Economic linkages are very popular in the economic sectors including agriculture sector. In agriculture forms of linkage popularity and is the most important linkage between businesses and farmers in coordinating the production and consumption of agricultural products. Tran Van Hieu 1 suggested that the linkage between farmers and enterprises that process together, intrusion, mutual coordination between farmers and businesses in the form of voluntary rural locality economic contracts to promote the intrinsic capacity of actors linkages ensure reproducible process to expand the breadth and depth, stability improving the lives of farmers and performance of the state-owned enterprises. According to Ho Que Hau (2012) 2 suggest that the economic integration between enterprises and farmers is part of economic integration in the national economic in which parties are enterprises and farmers, implementing a vertical integration between agriculture and industry, to stabilize and improve economic efficiency Quyen Manh Cuong (2006). 3

In fact, in Thai Nguyen province, the link between growers and processors, consumption of tea products is not strict, mainly the tea growers themselves to process and sell. The business associated with tea growers is not popular; The number of cooperatives producing, processing and consuming tea is not much. In order to overcome this limitation, enterprises, cooperatives and tea producers in the province need to work closely together to develop the tea chain. Forms of linkage in tea production, processing and consumption should have a clear mechanism to define the roles, responsibilities and interests of each party and effectively exploit the synergistic effects of the linkage. To help farmers grow their income sustainably. The province needs to have specific support policies such as: advance capital for production, support interest rate loans ... to attract enterprises to invest in tea production and trading, create links to promote industry Tea grows.

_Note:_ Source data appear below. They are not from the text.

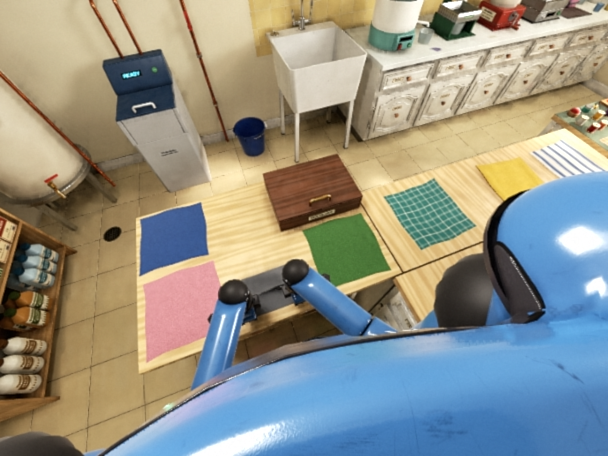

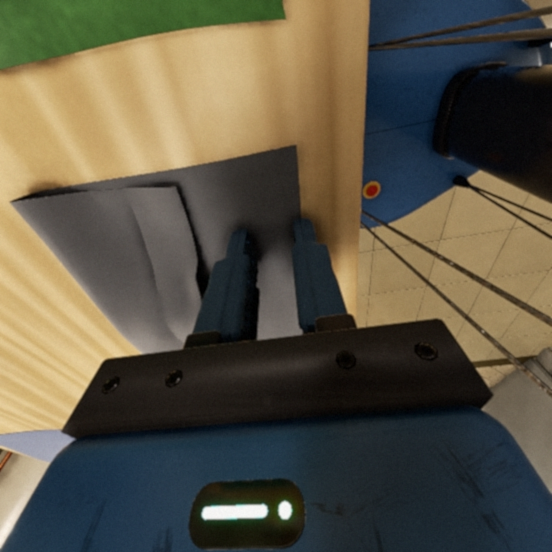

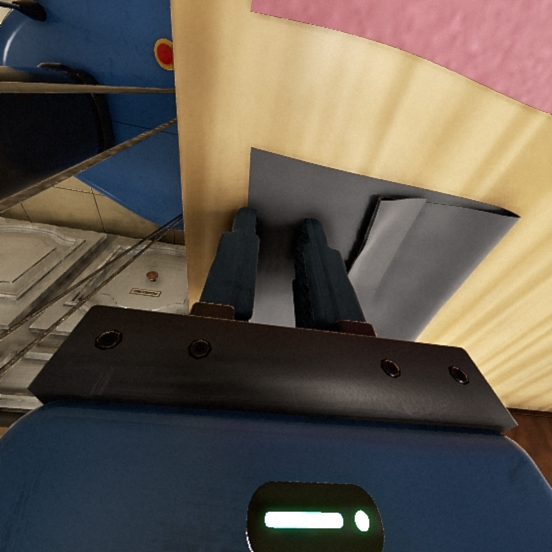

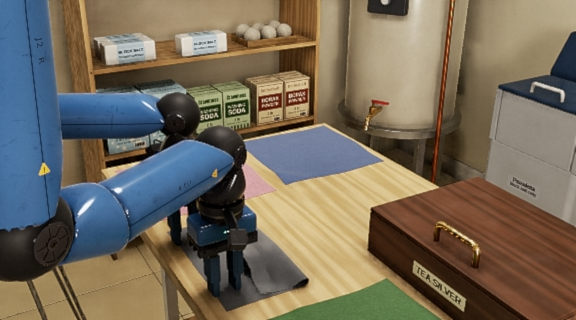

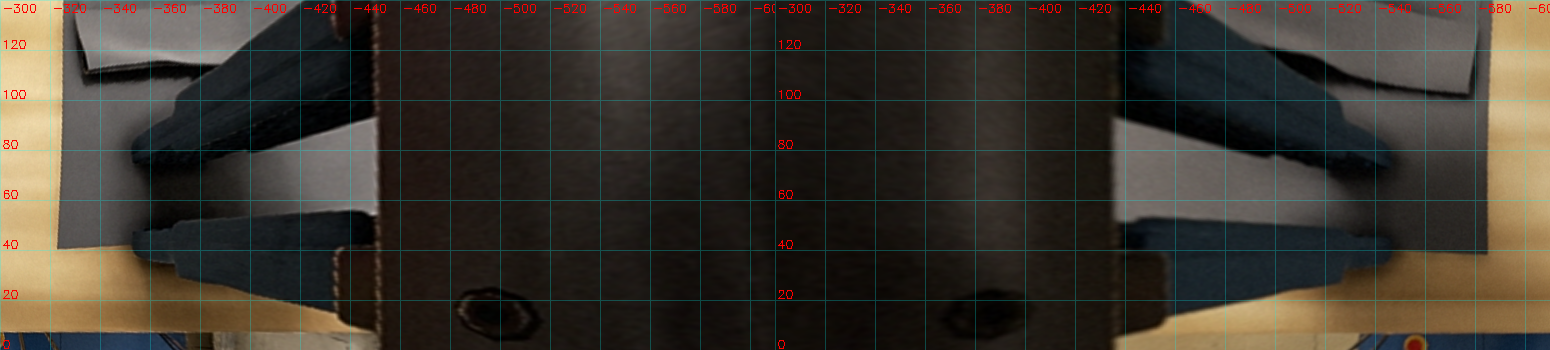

Based on the research framework and the primary data collected from the farmers engaging in tea production linkage at Thai Nguyen city, Viet Nam. This research identifies which factors affects the successful cooperation in agriculture markets. Results of the study will help to indentify the barriers to improving the effectiveness of the economic linkages betweet farmer and actors in value chain with the appropriate policies for speeding up, improve the economic – social efficiency and sustainable agricultural development.

2. Literature Review

Becoming a member of associations can be considered as one of the important factors to help farmers increase their access to supports of information, capital, and technology and bring benefits to farmers and partly promote production and enhance productivity 4, 5 (Hung 2019; Thai 2014).

In general, benefits of the association’s membership to farmers are often researched in terms of creating opportunities for their members to gain access to agricultural credit schemes and support services, market information, and management knowledge 21. Baah 6 proved that associations from the cocoa industry in Ghana could help farmers to strengthen possibilities to access credit loan and market information, as well as gain awareness of policies and services. These helpful supports enable farmers to free from the cycle of low productivity and income. Besides, associations encourage farmers to join programs of agricultural and rural development; consequently, these can bring significant benefits for farmers in Loko region, northern Sierra 22.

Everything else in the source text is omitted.